NO is a very useful word, but rarely used against the infantile bullies who really need it. Too many people use NO to perpetrate laziness, criminal behaviour, to persecute the powerless people of the earth.
Just how long will humanity continue to misuse NO! eh?
Ho blithely they steal from the public, nowadays. It's breathtaking! And sickening. Any lawyers out there looking for a class action gig?
From my reading of the article, the money is effectively gone. Some producers got overpaid and some consumers were overcharged.
Is it possible that Friedman’s ‘market’ concept has become an Adler’s hammer?
Especially for something as contrived and nebulous as an energy market?
Perhaps sounds more like a great big ongoing science experiment with Ontario ratepayers as unwilling participants.
It's "effectively gone" as long as the OEB, i.e. the regulator ostensibly acting in the public interest, doesn't care to investigate. Yet another case of "regulatory capture" by industry? Sure smell like it from here.
It's the Golden Age for industry. Whether financial or utilities or anything else. The cost of possibly paying a fine is figured into the algorithm and eventually passed onto the consumer anyway.

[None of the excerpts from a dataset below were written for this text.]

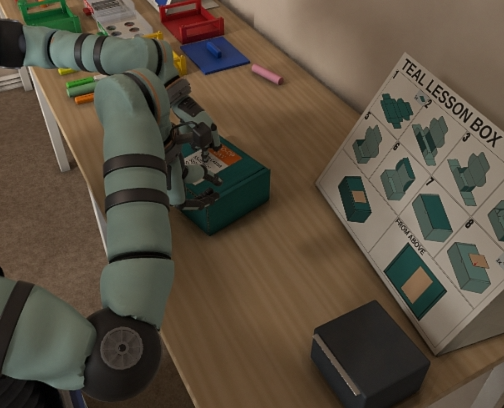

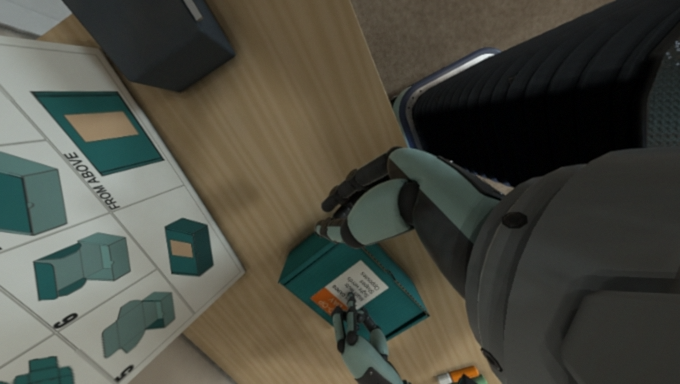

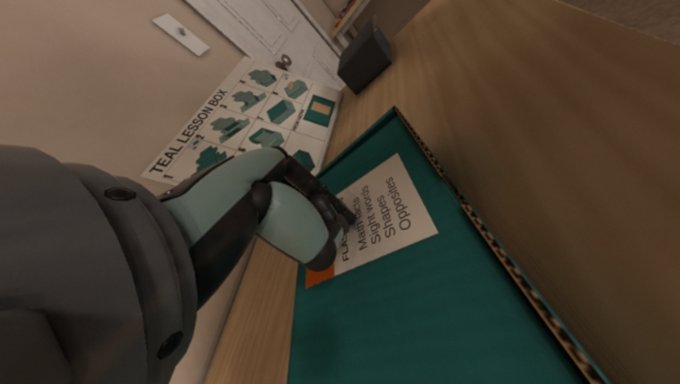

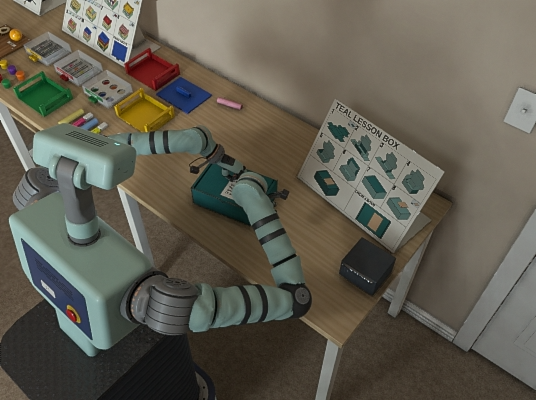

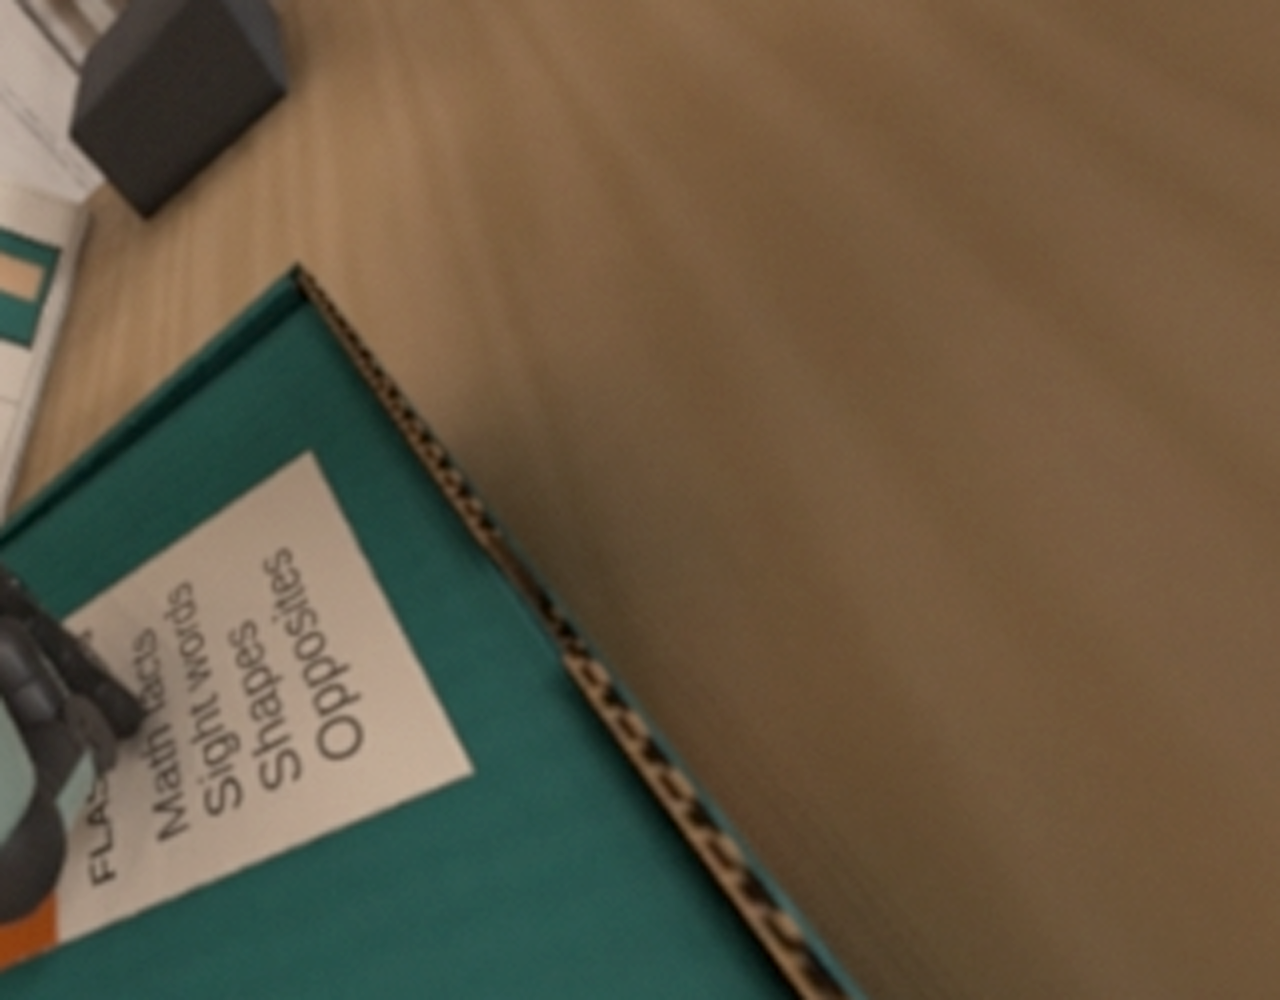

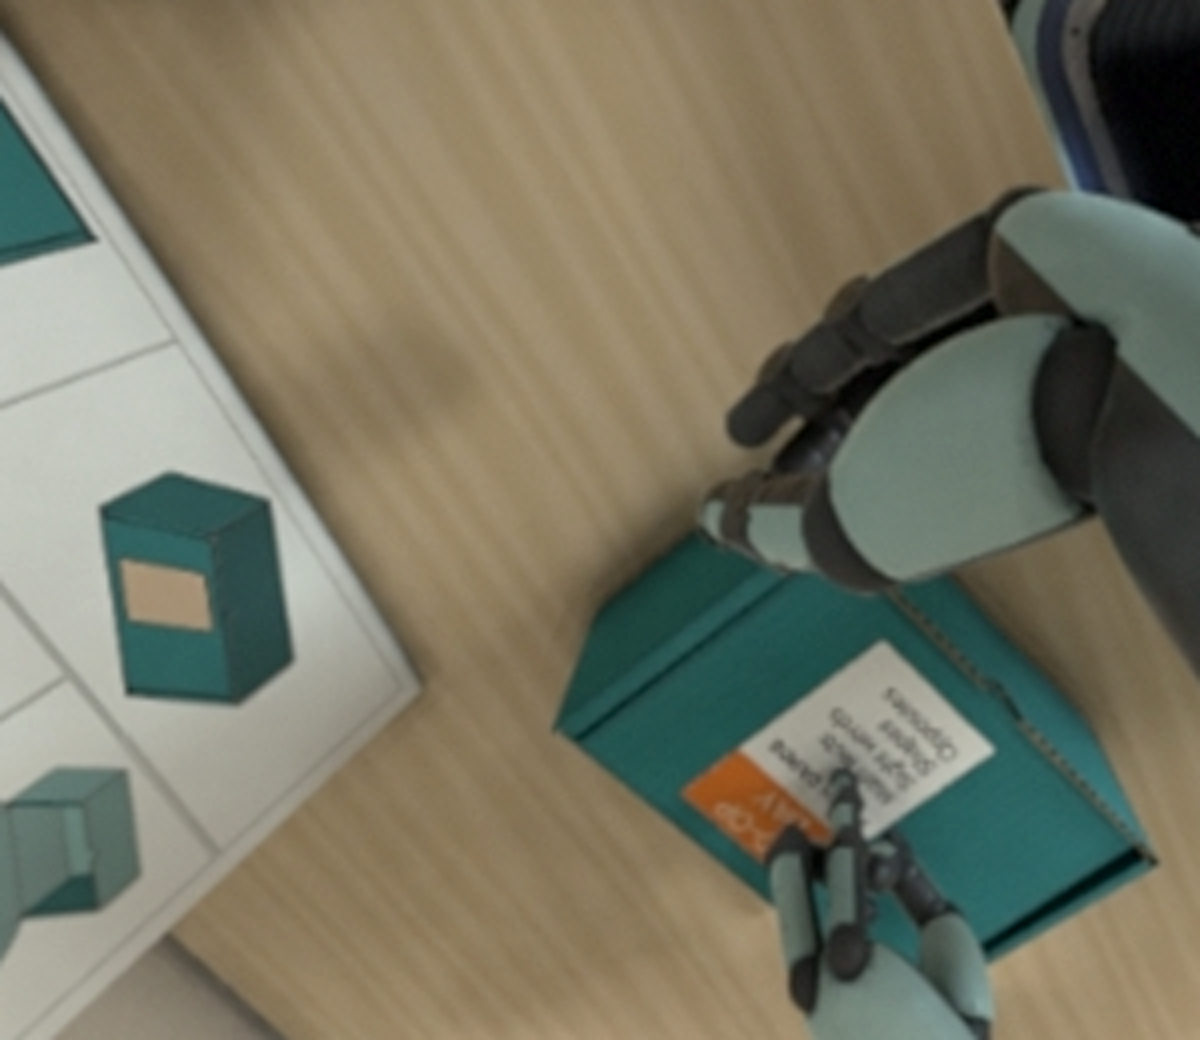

If Doug Ford's government actually wants to improve life in Ontario, reforming the electrical management system would be top of the list. "Errors" like this should be unthinkable but are not only thinkable but probable, and difficult to detect with our bloated system today. A modern system would have customers pay for what electricity actually costs, so customers would be incented to locate where costs are low. And a modern system would see much more use of renewable sources a and microgrids, because there real costs are going down while costs of massive centralized generators are going up. Our present management system can't recognize these truths.
I know! Let professional lobbyists who represent monolithic corporations advise willingly ignorant pols on the best way to protect consumer interests! What could go wrong?